Entonces utilizó el brazo izquierdo para golpear a la mujer. Fuera cual fuera el motivo, el hechizo no detuvo su puño contra el pecho de ella, y la sacerdotisa cayó encima de los que la seguían. Pero el grupo se recuperó y volvió al ataque. Eragon paró un torpe intento de uno de ellos, lanzó un grito y le clavó el puño en el vientre, lanzando al hombre contra uno de los bancos. Luego mató al siguiente sacerdote de forma similar. El sacerdote que quedaba a su derecha sucumbió por un dardo que se le clavó en el cuello, y otro cayó al suelo bajo el ataque de Solembum. Solo quedaba uno de los seguidores de Tosk, una mujer: Arya la agarró por la pechera con la mano que le quedaba libre y la lanzó por los aires.

Durante la escaramuza, cuatro novicios habían levantado las andas del sumo sacerdote y se lo llevaban con paso rápido por el lado este de la catedral, en dirección a la entrada principal. En cuanto se dio cuenta de ello, Eragon subió al altar de un salto tirando al suelo un plato y una copa y, desde allí, saltó por encima de los cuerpos de los sacerdotes para lanzarse a la carrera hacia el otro extremo de la catedral, para perseguir a los novicios. Estos, al ver que Eragon llegaba a la puerta, se pararon.

—¡Dad la vuelta! —gritó el sumo sacerdote—. ¡Dad la vuelta!

Sus sirvientes obedecieron, pero se encontraron frente a Arya, que transportaba a uno de los suyos sobre los hombros. Los novicios chillaron y corrieron hacia uno de los lados pasando entre dos hileras de bancos. Pero no habían avanzado mucho cuando Solembum apareció por el otro extremo cerrándoles el paso. El hombre gato avanzaba hacia ellos con las orejas pegadas a la cabeza y emitiendo un ronquido tan profundo que a Eragon se le pusieron todos los pelos de punta. Tras él se acercaba Angela, desde el altar, con el puñal en una mano y un dardo verde y amarillo en la otra.

Eragon se preguntó cuántas armas llevaba encima.

Pero los novicios no perdieron el coraje ni abandonaron a su señor, sino que lanzaron un grito y corrieron incluso más rápido en dirección a Solembum, quizá porque el gato era el más pequeño de sus enemigos y les debía de parecer que sería más fácil vencerlo. Pero estaban equivocados. Solembum, con un movimiento fluido, se agachó para tomar impulso y saltó hacia uno de los novicios que iban delante. Mientras el hombre gato volaba por los aires, el sumo sacerdote pronunció una palabra en el idioma antiguo. Eragon no la comprendió, pero no cabía duda de que pertenecía al idioma de los elfos. El hechizo no tuvo ningún efecto en Solembum, aunque Eragon se dio cuenta de que Angela trastabillaba como si hubiera recibido un golpe.

Solembum se precipitó sobre uno de los novicios y el joven cayó al suelo, gritando bajo las zarpas del hombre gato.
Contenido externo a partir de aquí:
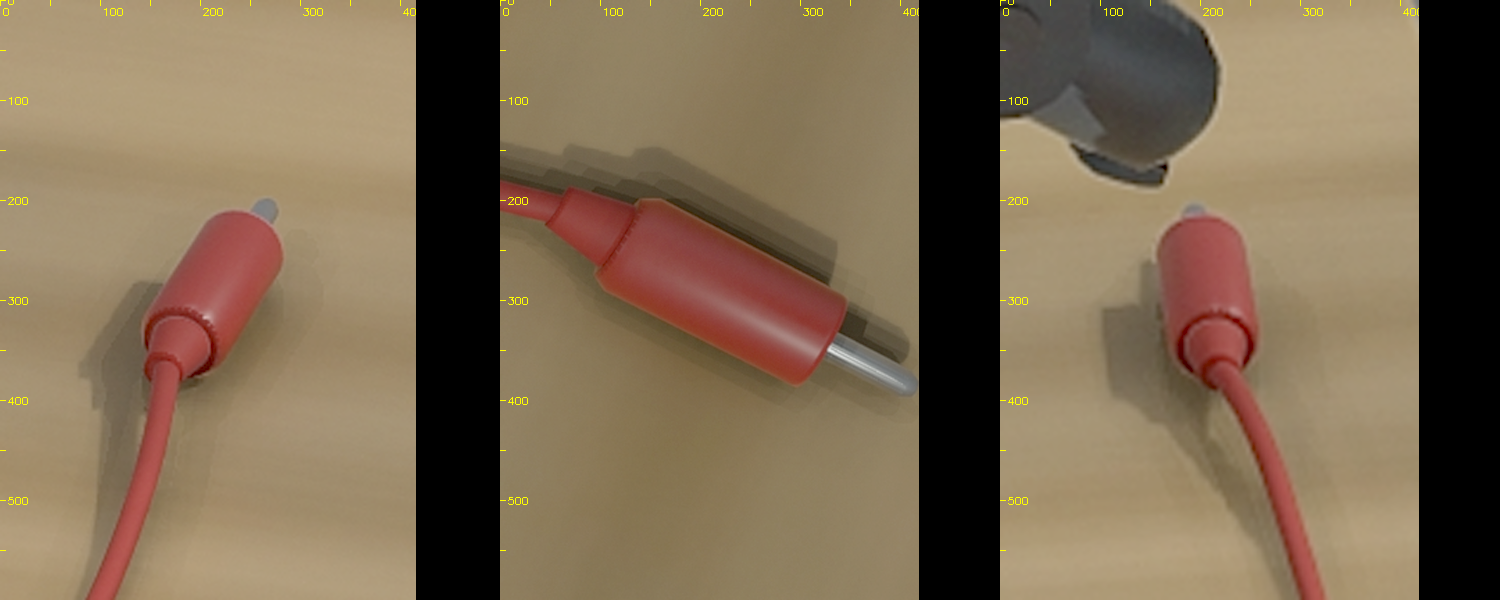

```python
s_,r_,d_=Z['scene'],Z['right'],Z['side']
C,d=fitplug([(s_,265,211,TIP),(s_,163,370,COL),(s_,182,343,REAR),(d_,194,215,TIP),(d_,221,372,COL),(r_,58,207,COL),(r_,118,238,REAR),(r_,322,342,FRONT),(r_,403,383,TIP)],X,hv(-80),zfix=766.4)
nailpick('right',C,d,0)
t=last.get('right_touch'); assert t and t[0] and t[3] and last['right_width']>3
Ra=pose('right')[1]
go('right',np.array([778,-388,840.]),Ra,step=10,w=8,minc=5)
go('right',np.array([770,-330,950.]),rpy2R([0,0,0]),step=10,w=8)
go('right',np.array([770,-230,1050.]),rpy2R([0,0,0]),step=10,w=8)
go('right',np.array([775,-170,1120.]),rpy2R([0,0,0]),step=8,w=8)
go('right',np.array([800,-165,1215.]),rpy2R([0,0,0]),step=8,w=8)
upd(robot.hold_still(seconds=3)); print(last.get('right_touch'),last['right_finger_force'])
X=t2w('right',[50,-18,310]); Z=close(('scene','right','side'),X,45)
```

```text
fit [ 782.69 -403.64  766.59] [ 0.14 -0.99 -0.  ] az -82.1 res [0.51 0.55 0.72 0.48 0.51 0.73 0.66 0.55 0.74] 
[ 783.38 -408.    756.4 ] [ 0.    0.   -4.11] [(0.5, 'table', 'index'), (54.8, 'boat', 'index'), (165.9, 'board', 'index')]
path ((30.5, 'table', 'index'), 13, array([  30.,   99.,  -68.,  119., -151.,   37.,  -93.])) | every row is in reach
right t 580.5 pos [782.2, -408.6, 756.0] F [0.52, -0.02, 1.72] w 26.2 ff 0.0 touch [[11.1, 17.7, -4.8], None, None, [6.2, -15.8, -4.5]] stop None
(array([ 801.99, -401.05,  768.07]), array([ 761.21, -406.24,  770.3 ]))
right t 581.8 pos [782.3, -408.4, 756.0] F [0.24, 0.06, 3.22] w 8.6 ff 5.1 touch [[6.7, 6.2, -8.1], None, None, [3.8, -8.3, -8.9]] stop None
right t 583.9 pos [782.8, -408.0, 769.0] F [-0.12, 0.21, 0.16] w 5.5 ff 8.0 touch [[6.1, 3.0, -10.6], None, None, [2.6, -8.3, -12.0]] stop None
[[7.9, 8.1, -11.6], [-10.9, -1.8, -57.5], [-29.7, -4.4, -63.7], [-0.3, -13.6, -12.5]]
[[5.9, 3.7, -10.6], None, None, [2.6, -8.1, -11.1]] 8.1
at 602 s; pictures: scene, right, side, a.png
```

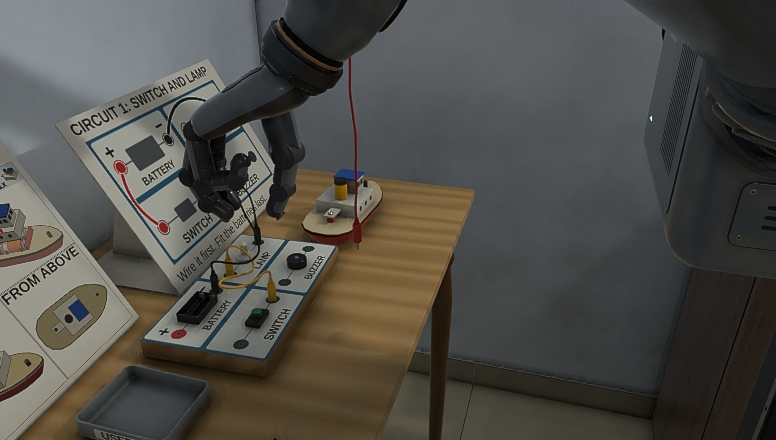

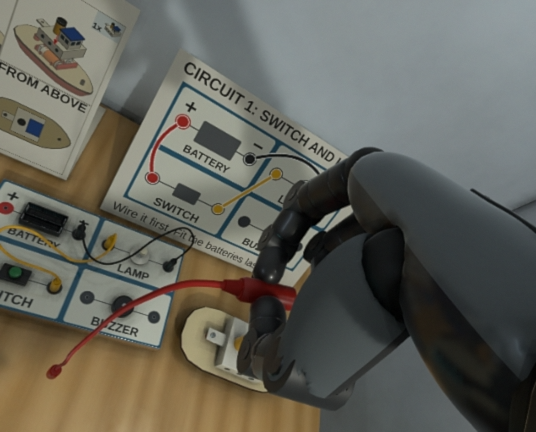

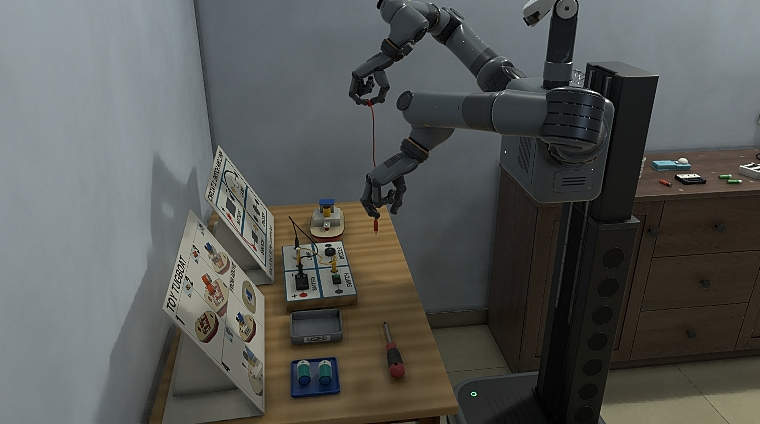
Los demás novicios tropezaron con el cuerpo de su compañero y también cayeron al suelo tumbando al sumo sacerdote sobre uno de los bancos, donde se quedó retorciéndose como un gusano.

Al cabo de un instante, Eragon llegó hasta ellos y acabó con los jóvenes con tres golpes de la espada. El cuarto había sucumbido bajo las fauces de Solembum.

Cuando estuvo seguro de que los hombres estaban muertos, se dio la vuelta para acabar de una vez por todas con el sumo sacerdote.

Pero mientras se acercaba a la lisiada criatura, una mente lo invadió.

Penetraba y tanteaba hasta las partes más profundas e íntimas de su mente, intentando encontrar sus pensamientos. Ese violento ataque obligó a Eragon a detenerse y a concentrarse para poder defenderse del intruso.